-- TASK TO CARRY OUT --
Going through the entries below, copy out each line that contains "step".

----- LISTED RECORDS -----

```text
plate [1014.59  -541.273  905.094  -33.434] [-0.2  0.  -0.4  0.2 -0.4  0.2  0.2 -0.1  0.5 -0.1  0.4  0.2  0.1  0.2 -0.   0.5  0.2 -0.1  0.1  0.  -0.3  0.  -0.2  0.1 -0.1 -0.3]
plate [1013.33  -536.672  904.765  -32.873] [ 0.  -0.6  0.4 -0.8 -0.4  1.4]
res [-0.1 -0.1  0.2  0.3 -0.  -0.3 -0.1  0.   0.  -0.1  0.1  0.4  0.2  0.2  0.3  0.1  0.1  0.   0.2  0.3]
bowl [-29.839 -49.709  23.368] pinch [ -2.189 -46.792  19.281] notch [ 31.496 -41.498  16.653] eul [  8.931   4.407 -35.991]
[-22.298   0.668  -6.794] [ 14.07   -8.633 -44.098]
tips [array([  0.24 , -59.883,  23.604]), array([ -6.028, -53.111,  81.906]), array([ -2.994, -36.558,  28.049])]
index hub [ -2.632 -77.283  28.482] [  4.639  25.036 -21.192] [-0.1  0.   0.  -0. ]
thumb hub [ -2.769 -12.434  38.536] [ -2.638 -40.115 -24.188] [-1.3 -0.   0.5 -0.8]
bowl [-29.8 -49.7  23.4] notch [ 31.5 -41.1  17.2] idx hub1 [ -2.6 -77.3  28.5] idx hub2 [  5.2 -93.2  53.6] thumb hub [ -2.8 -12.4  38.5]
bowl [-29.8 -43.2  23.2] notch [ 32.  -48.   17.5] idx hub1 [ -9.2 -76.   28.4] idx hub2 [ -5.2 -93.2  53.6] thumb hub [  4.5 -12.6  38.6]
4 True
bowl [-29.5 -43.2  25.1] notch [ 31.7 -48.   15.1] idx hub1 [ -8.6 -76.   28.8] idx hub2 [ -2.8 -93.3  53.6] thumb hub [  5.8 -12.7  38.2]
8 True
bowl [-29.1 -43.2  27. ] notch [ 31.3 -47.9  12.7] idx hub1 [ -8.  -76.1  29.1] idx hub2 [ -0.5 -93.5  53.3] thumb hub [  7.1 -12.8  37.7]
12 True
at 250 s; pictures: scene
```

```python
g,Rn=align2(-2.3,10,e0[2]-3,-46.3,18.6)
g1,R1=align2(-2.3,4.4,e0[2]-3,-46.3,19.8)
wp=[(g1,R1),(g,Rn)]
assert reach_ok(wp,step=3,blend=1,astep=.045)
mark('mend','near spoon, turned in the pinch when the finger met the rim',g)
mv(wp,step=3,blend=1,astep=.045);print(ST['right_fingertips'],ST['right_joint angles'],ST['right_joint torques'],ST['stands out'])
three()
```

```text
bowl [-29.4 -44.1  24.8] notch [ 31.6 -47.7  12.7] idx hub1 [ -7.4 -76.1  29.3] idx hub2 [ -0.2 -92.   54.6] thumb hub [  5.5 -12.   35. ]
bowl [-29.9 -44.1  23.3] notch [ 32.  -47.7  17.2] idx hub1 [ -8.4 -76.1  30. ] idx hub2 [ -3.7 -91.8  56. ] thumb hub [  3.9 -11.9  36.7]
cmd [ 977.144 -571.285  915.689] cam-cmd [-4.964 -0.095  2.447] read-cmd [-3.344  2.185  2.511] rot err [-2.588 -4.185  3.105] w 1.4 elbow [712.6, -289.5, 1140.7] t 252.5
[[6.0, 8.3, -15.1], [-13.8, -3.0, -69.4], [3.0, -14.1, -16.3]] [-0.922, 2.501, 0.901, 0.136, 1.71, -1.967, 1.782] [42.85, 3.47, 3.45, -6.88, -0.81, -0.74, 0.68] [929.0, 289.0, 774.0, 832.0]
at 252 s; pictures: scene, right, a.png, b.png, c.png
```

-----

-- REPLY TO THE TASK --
assert reach_ok(wp,step=3,blend=1,astep=.045)
mv(wp,step=3,blend=1,astep=.045);print(ST['right_fingertips'],ST['right_joint angles'],ST['right_joint torques'],ST['stands out'])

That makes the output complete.